The public release of an Air Force commissioned research paper about the possibilities of teleportation was met with some brief attention from the press and scorn from the scientific community.
"It is in large part crackpot physics," said physicist Lawrence Krauss of Case Western Reserve University. He described the Air Force report as "some things adapted from reasonable theoretical studies, and other things from nonsensical ones."
The fact remains that the idea of teleportation, the disembodied transport of objects across space, once restricted to the realm of paperback books and grade B science fiction movies, has finally staffed to receive attention from some scientists who are not afraid to "look outside of the box." Of course they risk being ostracized by their peers who despise such far-out thinking much as the early Church despised Galileo for declaring the Earth might not be the center of the universe.
Not all teleportation research, however, is getting the cold shoulder; there is an interesting field of research going on right now called Quantum Teleportation that has a lot of scientists excited about its future possibilities.
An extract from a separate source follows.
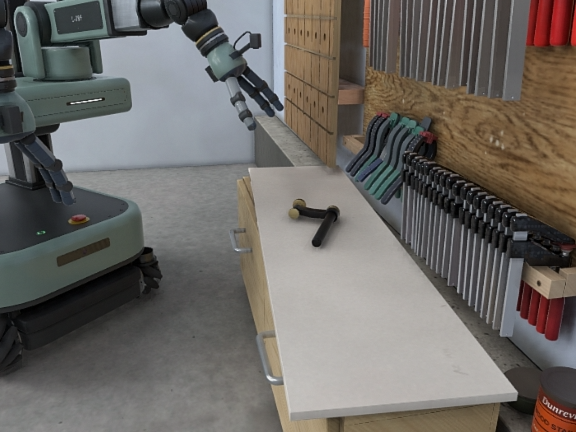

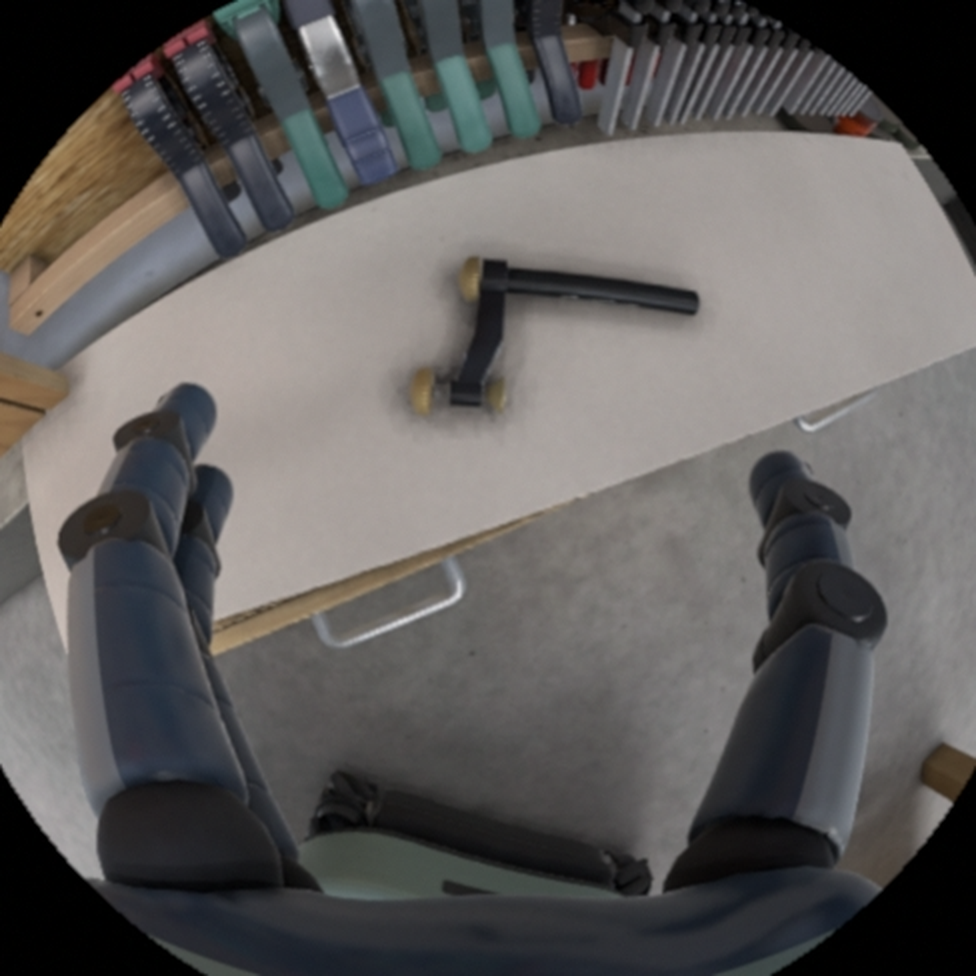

True quantum teleportation involves an unknown quantum state entering a transmitting apparatus and a similar unknown state emerging from a remote receiving station. Quantum teleportation could be harnessed for fast, powerful computers or communication networks.
In 2004, researchers from the University of Vienna and the Austrian Academy of Science used an 800 meters long optical fiber fed through a public sewer system tunnel to connect labs on opposite sides of the River Danube. The link establishes a channel between the labs, dubbed Alice and Bob. This enables the properties, or "quantum states," of light particles to be transferred between the sender (Alice) and the receiver (Bob).
In the computers of tomorrow, this information would form the qubits (the quantum form of the digital bits 1 and 0) of data processing through the machines. The Austrian team encoded their qubits using a property of light particles, also called photons, known as polarization. This property describes the direction in which they oscillate.
Quantum teleportation relies on an aspect of physics known as "entanglement," whereby the properties of two particles can be tied together even when they are far apart. Einstein called it "spooky action at a distance."
The teleportation study used an experimental method in which Alice performs a joint measurement on one photon in the entangled pair and on an "input" photon. As a result of this measurement, Bob transforms the quantum state of the other photon in the entangled pair into that of the input photon.
The researchers were able to teleport three distinct polarization states between Alice and Bob via the fiber-optic cable through the tunnel. The significance of this research was that it took place under "real world" conditions. In the underground sewer pipe tunnel, the fiber-optic link was exposed to temperature fluctuations and other envirorunental factors that could interfere with the process.
But let's be honest, we are only talking about small particles of light and energy being teleported with these experiments. Is this the best that our great minds have come up with so far? Or, is there something else going on that we're not being told?